On retrouve également la ronde des réincarnations d’Âmes, symbolisées par des couleurs : Bleu, Rouge, Vert, Jaune. Par exemple, Baudouin IV le roi-lépreux, la petite Tingri (« le Ciel ») – réincarnation de Gengis Khan – la jeune Bohémienne Eliška et l’esclave orphelin Bundu sont tous Bleu.
Selon un autre réseau d’échos, certaines figures reviennent : le souverain faible, le bourreau, la sorcière, le médecin ; et surtout des enfants, car la parentalité, réelle ou spirituelle, constitue un des thèmes forts du roman.

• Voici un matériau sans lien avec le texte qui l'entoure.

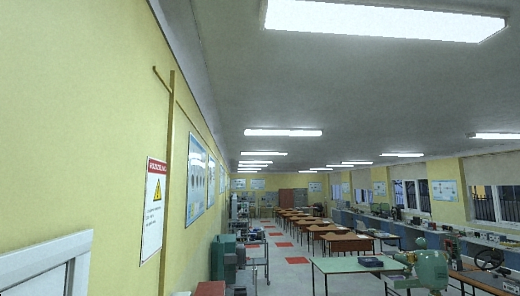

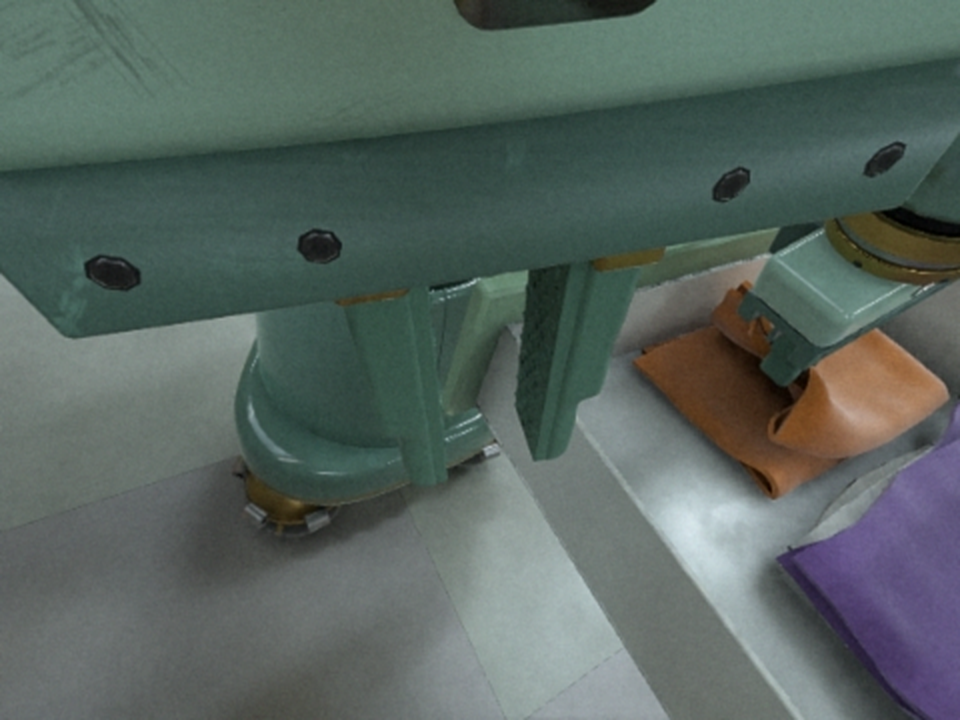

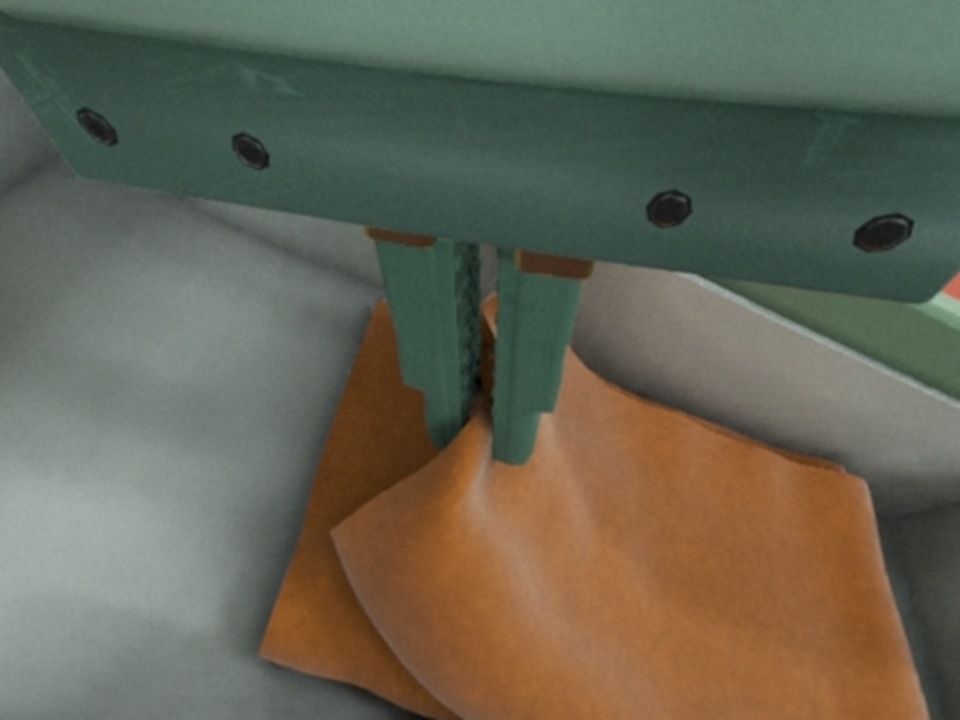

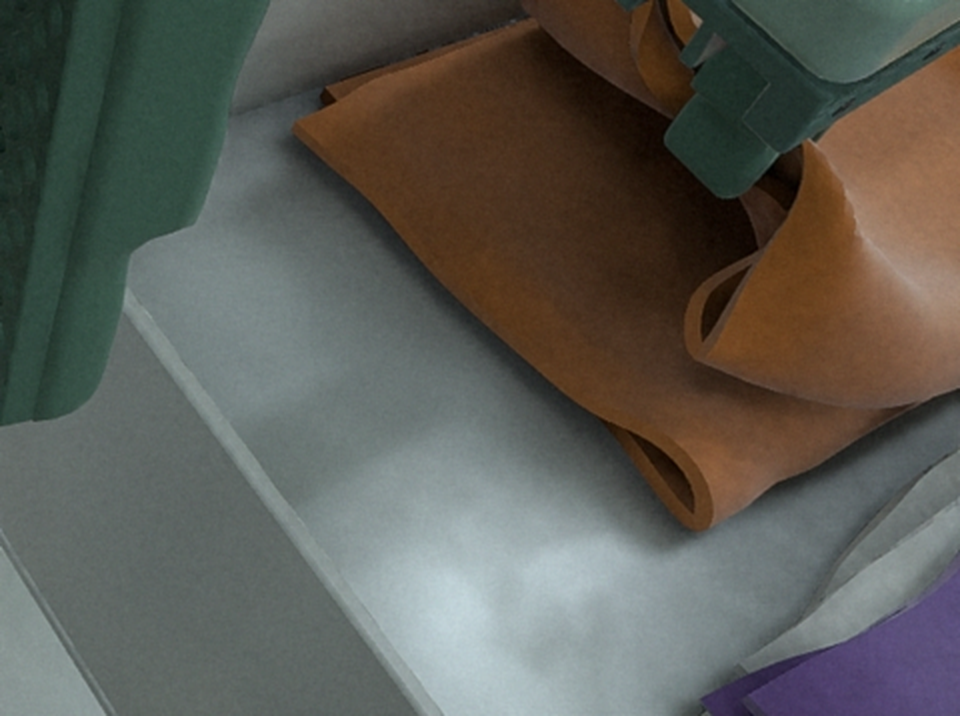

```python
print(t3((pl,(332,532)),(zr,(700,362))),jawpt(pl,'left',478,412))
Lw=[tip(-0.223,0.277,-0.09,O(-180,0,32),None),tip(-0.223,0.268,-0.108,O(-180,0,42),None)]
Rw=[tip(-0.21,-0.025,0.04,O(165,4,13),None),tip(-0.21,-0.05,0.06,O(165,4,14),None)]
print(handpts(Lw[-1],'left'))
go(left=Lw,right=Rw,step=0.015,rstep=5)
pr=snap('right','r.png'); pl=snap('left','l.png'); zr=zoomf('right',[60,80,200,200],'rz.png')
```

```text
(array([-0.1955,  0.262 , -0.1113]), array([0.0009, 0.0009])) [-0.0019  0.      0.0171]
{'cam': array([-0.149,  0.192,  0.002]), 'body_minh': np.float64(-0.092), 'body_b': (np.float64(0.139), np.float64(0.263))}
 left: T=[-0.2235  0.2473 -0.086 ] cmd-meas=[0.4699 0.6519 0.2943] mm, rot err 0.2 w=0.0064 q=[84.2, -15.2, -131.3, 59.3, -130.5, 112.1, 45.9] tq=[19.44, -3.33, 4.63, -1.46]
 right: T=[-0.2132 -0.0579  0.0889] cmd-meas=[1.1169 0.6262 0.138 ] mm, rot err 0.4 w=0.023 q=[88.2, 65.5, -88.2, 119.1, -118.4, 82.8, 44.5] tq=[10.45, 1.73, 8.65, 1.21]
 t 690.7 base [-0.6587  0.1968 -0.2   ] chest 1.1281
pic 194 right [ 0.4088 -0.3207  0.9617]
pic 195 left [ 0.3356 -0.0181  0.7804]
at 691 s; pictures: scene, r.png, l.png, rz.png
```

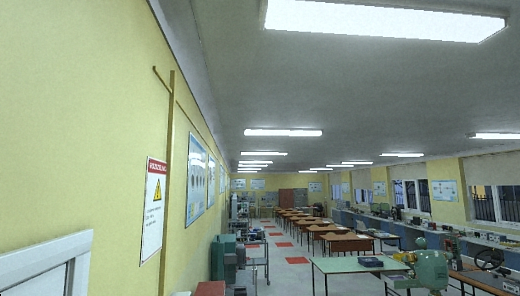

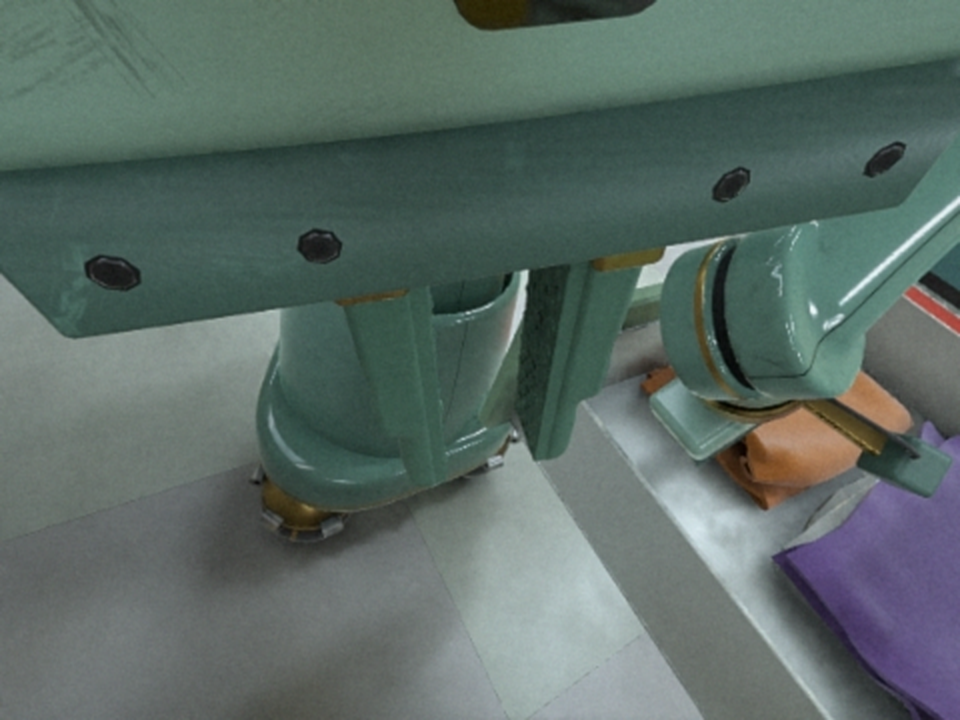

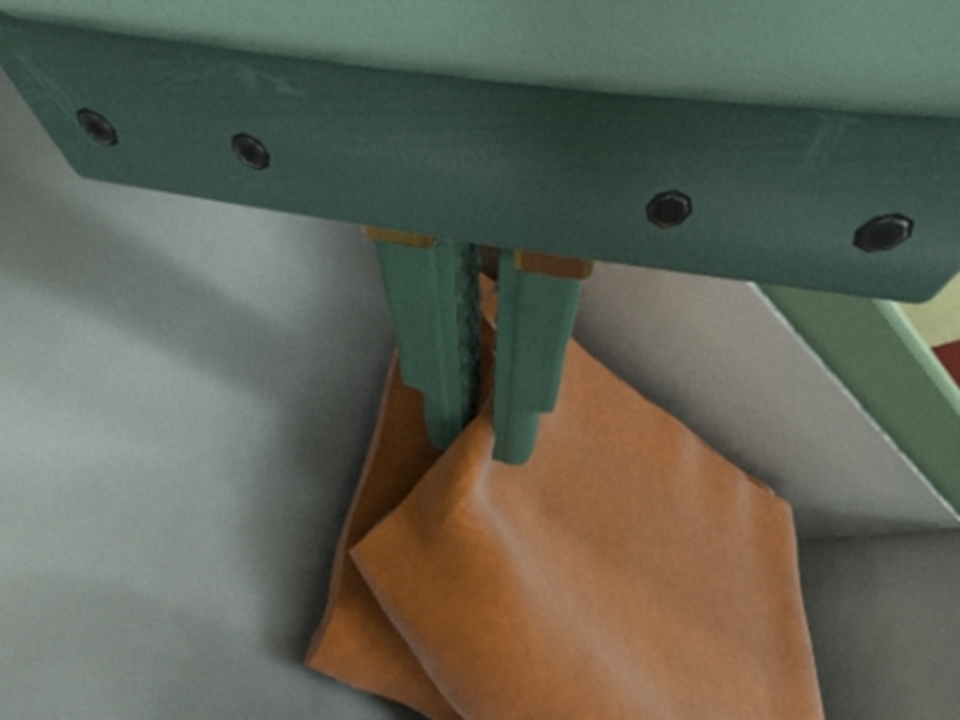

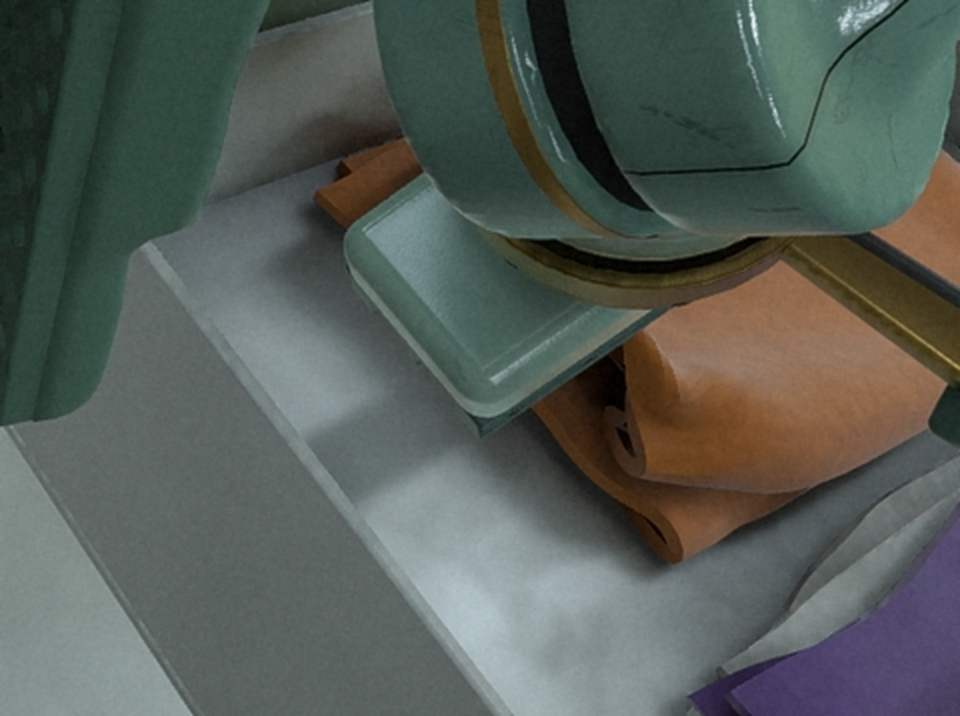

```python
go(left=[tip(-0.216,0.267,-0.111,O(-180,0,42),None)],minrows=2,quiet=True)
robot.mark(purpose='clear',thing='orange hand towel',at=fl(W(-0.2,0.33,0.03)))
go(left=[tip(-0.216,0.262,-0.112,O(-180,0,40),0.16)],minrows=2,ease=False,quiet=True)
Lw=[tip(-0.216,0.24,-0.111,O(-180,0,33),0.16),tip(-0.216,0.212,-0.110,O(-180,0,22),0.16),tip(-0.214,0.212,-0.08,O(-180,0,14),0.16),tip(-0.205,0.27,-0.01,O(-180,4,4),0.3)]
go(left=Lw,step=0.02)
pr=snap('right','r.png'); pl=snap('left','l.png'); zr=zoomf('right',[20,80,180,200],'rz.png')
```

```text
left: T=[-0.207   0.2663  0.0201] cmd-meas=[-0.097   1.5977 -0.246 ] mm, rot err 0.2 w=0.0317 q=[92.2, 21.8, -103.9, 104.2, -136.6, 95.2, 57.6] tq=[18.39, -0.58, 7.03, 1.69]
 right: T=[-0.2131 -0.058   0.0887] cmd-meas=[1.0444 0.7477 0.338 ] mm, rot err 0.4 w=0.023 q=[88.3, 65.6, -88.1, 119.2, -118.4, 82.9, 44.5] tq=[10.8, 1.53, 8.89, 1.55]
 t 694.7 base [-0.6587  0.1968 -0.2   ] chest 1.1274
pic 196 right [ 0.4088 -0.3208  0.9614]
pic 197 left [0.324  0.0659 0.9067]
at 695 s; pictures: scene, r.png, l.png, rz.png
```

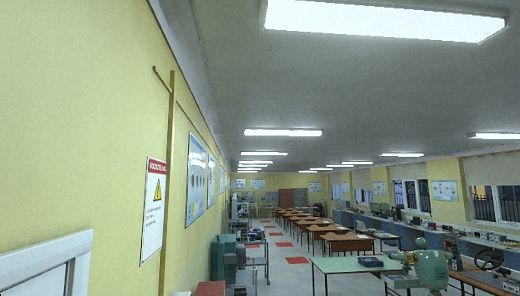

La souffrance est toujours un fil conducteur, mais à travers l’idée de son atténuation, l’anesthésie, chère au chirurgien d’Al-Andalus comme au chimiste du XVIIIe siècle. S’y mêle la notion de progrès, d’abord à travers un élan obscur poussant les personnages vers l’ouest, mouvement général du livre : de l’Ancien Monde vers le Nouveau, puis de plus en plus explicitement. À cette tension vers l’avenir s’opposent d’autres personnages : Noir, Blanc et Gris. Eux tentent de préserver le passé. Dans le cas de Blanc et de Gris, ce sont des êtres de pouvoir. Le chemin vers le progrès reste hésitant et cause lui aussi de nombreuses souffrances.
Tous ces échos entre les textes, dont plusieurs se suivent, dessinent une cohérence trouée, dépenaillée, incertaine – à l’image des destins des personnages – mais juste, ouvrant de multiples fenêtres sur l’Histoire de l’humanité. On peut lire Vie contre vie ingénument, avec bonheur, car plusieurs personnages sont inoubliables : Eliška la sorcière jetée au fond d’un puits, Dolores la servante méprisée devenue prophète, Muhammad le chirurgien amoureux… Aussi parce que certains passages allient finesse sensible, force expressive et comique, telle une bagarre d’impotents ou une réunion de notables embarrassés d’un cadavre à faire disparaître.
On peut également suivre les multiples pistes de réflexion qu’esquisse Tristan Garcia : les différents pouvoirs de l’écrit – mémoire : « c’est ce qui restera quand nous serons morts » ; description du monde : les changements de nom de plusieurs personnages sont importants ; jeu : un esclave marron s’appelle « Gaston Le Roux » et Bundu clôt ainsi le récit de sa vie : « Qu’un seul homme pense, s’il l’ose : j’aurais mieux fait que lui » ; l’ébauche d’une littérature du non-humain (ver, criquet, cormoran, arbre…) ; l’espoir « d’une évolution de notre espèce, moins souffrante et plus sensible ».
À la fois livre des merveilles et devisement du monde, Histoire de la souffrance a l’ampleur d’un roman-monde. Grâce à une compréhension très fine des possibilités de la fiction, Tristan Garcia a construit un roman divers et varié, profus, contradictoire, cruel et joyeux, divertissant et intelligent. C’est beaucoup.